TEMPO.CO, Jakarta - Kementerian Keuangan menargetkan bisa mendapat pinjaman dari lembaga multilateral sebesar US$ 7 miliar atau Rp 105 triliun (kurs Rp 15.000 per dolar AS), untuk menambal Anggaran Pendapatan dan Belanja Negara tahun ini. Tahun ini, defisit anggaran pemerintah diperkirakan melebar ke kisaran 5 persen PDB untuk menanggulangi Virus Corona alias Covid-19.
"Itu masih di-work out detailnya, namun kami perkirakan bisa mengumpulkan US$ 7 miliar dan menopang menutupi kemampuan pembiayaan kita," ujar Luky dalam konferensi video, Jumat, 8 Mei 2020.
Utang itu salah satunya diperkirakan datang dari Asian Development Bank dengan skema coutercyclical support facility. Dengan fasilitas itu, diperkirakan pemerintah akan mendapat sokongan dana dari ADB sebesar US$ 1,5 miliar atau sekitar Rp 22,5 triliun.
"Kapan dicairkan, mudah-mudahan pada bulan Mei dan Juni 2020," ujar Luky. Selain ADB, pemerintah juga menjalin komunikasi dengan menjangkau menarik komitmen lembaga lain seperti Bank Dunia, Asian Infrastructure Investment Bank (AIIB), Islamic Development Bank, dan Japan International Cooperation Agency (JICA).
Pinjaman-pinjaman itu rencananya berbentuk bantuan pembiayaan dan bukan bantuan proyek."Pinjaman project dengan adanya pyhisical distancing enggak bisa dieksekusi," tutur Luky. Ia mengatakan realisasi pinjaman itu membutuhkan waktu karena memerlukan negosiasi dan persetujuan.
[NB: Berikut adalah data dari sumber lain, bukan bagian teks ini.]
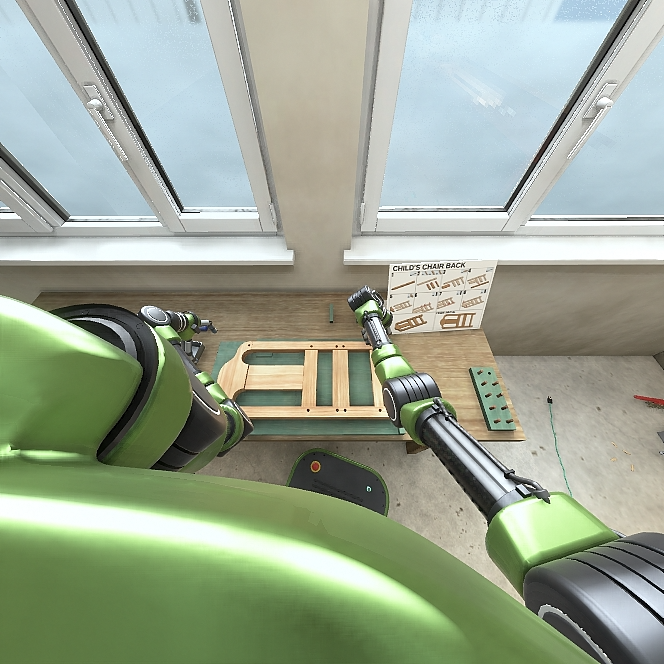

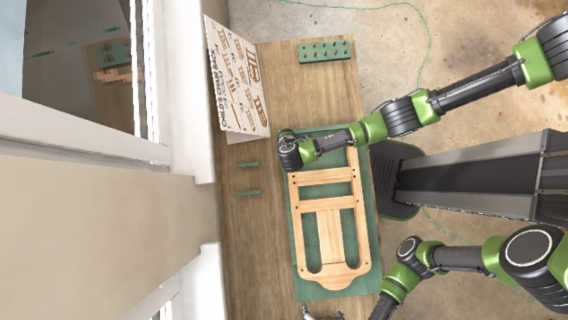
Dalam kesempatan yang sama, Direktur Strategi dan Portofolio Pembiayaan Kemenkeu Riko Amir mengatakan pinjaman dari mitra bilateral dan multilateral diambil setelah pemerintah melakukan optimalisasi sumber pembiayaan utang dan non-utang.
Optimalisasi sumber pembiayaan utang dan non-utang itu misalnya dari Saldo Anggaran Lebih (SAL) senilai Rp 70,64 triliun. Riko mengatakan ada kenaikan pemanfaatan saldo tersebut dibandingkan beberapa tahun sebelumnya yang rata-rata Rp 15 triliun. Selain itu, pemerintah juga akan memanfaatkan pos dana abadi pemerintah dan dana badan layanan umum.